Let x be the age of Richard and y the age of Sheila."Richard is 5 years older than Shelia" can be represented by the equation x = y + 5. "Three more than four times Sheila age is 2 less than 3 times Richards age": Let's divide it into 2 parts: "Three more than four times Sheila" is 4y + 3, and "2 less than 3 times Richard's age" is 2 - 3x. So "Three more than four times Sheila age is 2 less than 3 times Richards age" is 4y + 3 = 2 - 3x
We can now create a system: x = y + 5 (1) 4y + 3 = 3x - 2 (2)

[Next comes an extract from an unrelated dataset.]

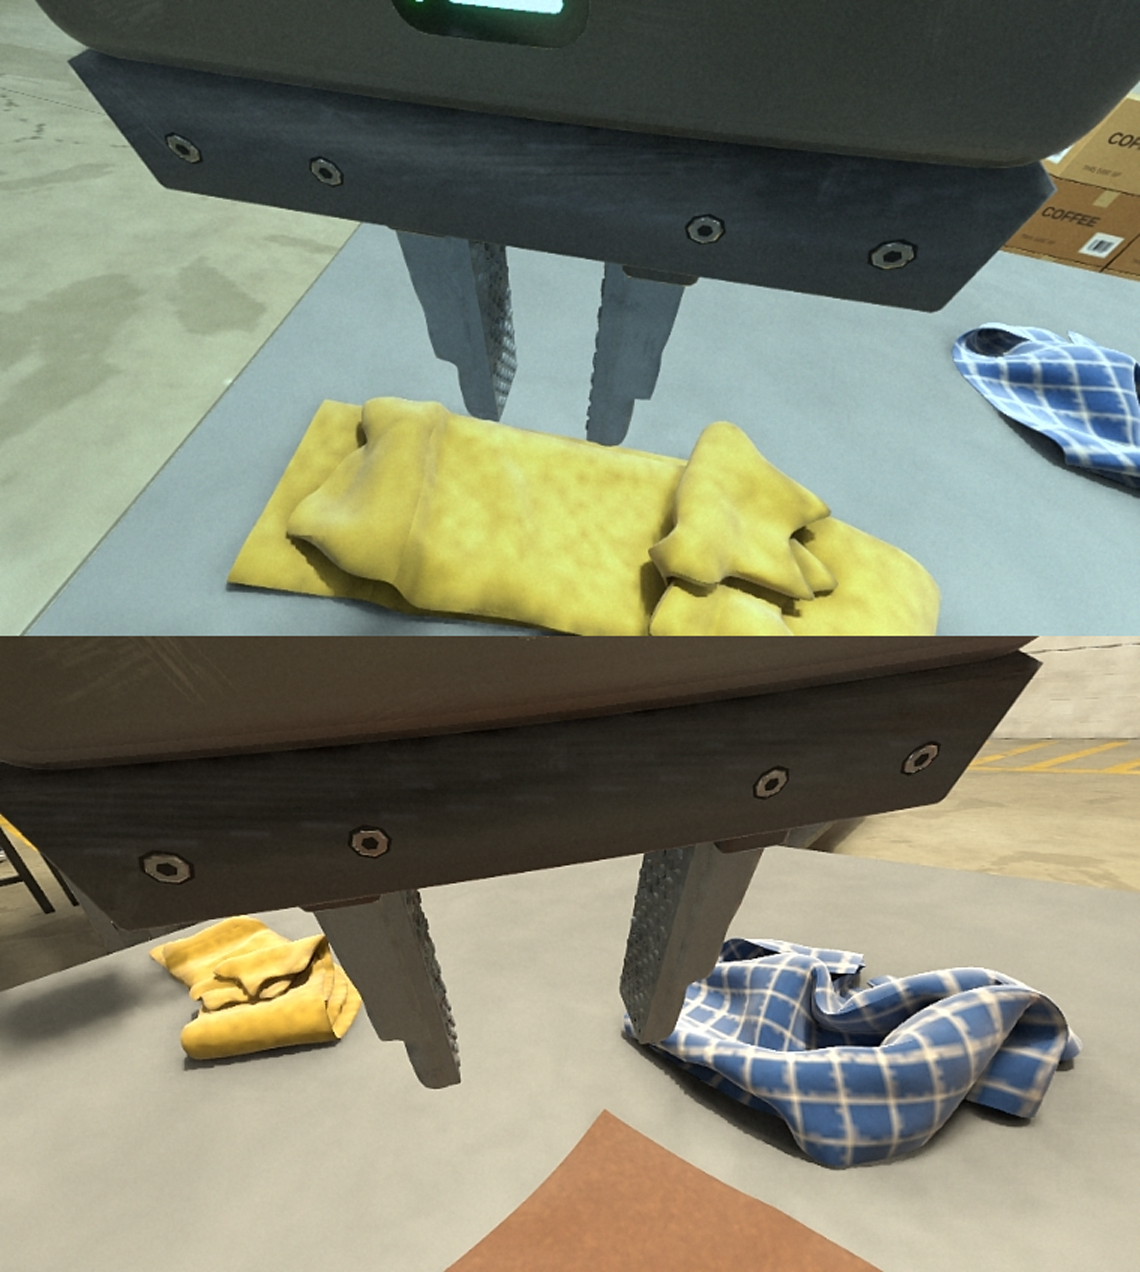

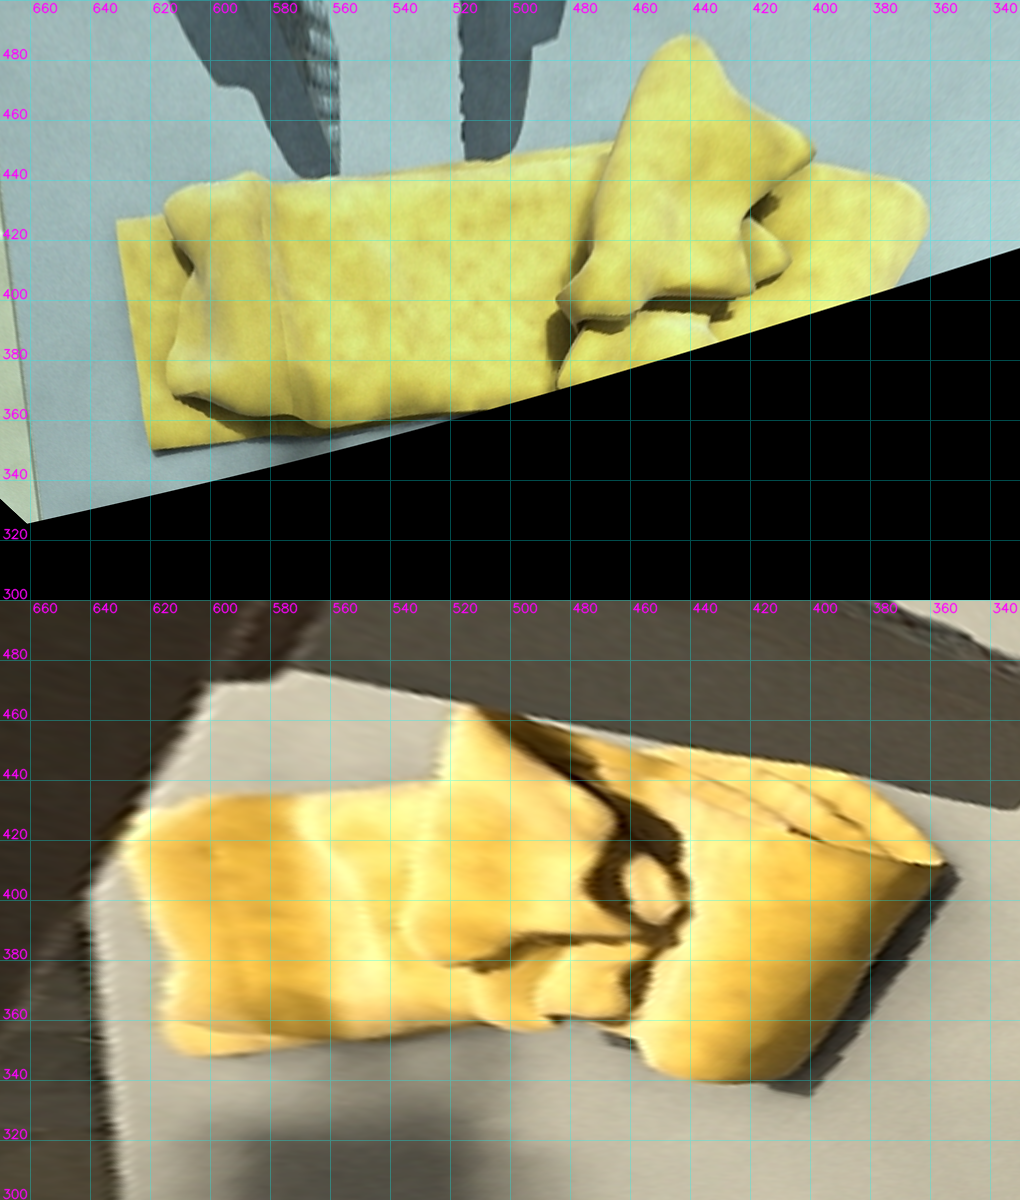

-Let's replace x by its algebraic value from equation (1) in equation (2): 4y + 3 = 3x - 2 4y + 3 = 3(y+5) - 2
-Develop 3(y+5): 3(y+5) = 3y + 15
4y + 3 = 3y + 15 - 2 4y + 3 = 3y + 13 Now subtract 3y and subtract 3 from both sides to have the variables on a side and the numbers on the other side: 4y + 3 - 3 - 3y = 3y - 3y + 13 - 3 y = 10
So Sheila is 10 years old. And x = y + 5 = 10 + 5 = 15 So Richard is 15 years old.
You can recheck your answer: y + 5 = 10 + 5 = 15 = x (Richard is 5 years older than Sheila) 4y + 3 = 4*10 + 3 = 43 and 3x - 2 = 3*15 - 2 = 45 - 2 = 43 So 4y+3=3x-2=43 (Three more than four times Sheila age is 2 less than 3 times Richard's age) The answer has been approved.